Расслабившись и забыв про осторожность, Иван Дмитриевич поцеловал ее в губы. Она тут же отпрянула:

— Ты пил?

— Честное слово, всего одну рюмку!

— Только, пожалуйста, сделай одолжение, не уверяй меня, что ты не сопьешься, что тебя не выгонят за пьянство со службы и ты не умрешь под забором. Я отлично знаю, что тебе это не грозит, но сейчас весна, весной обостряются все хронические болезни. Именно сейчас ты должен быть особенно внимателен к своему желудку. Неужели трудно выдержать диету хотя бы до конца мая?

Покорно слушая, Иван Дмитриевич сообразил, что соленые грибы — продукт для него запрещенный, безопаснее будет скляночку из кармана не выкладывать. Крику не оберешься.

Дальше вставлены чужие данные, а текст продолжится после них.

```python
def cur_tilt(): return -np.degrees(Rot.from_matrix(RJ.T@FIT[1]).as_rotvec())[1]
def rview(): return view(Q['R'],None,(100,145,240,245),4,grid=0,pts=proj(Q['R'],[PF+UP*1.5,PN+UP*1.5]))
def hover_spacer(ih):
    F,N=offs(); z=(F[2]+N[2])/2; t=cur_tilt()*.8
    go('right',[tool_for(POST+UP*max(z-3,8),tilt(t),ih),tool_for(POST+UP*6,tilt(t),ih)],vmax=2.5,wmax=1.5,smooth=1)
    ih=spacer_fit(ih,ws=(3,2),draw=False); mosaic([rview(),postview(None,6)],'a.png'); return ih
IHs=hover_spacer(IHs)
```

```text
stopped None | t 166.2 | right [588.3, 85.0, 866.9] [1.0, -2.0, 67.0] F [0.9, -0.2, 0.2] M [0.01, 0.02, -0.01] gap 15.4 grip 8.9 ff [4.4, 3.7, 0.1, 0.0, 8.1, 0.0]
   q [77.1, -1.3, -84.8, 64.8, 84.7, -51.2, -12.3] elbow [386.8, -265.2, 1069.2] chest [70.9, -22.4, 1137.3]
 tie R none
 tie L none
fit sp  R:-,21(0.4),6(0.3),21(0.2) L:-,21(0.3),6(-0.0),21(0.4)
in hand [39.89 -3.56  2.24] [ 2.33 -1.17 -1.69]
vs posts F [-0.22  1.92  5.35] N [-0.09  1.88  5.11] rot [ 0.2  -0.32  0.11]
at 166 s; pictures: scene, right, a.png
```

— Зачем, спрашивается, — скорбным голосом продолжала жена, — я, как дура, стараюсь, готовлю тебе все диетическое, завариваю зверобой, шиповник?

— Одна, — показал ей Иван Дмитриевич поднятый вверх палец. — Одна рюмка.

— Достаточно для того, чтобы все мои труды пошли псу под хвост.

Вот уж чего ей говорить не стоило! После этой фразы, которая повторялась почти ежедневно, Иван Дмитриевич начинал чувствовать себя свободным от моральных обязательств.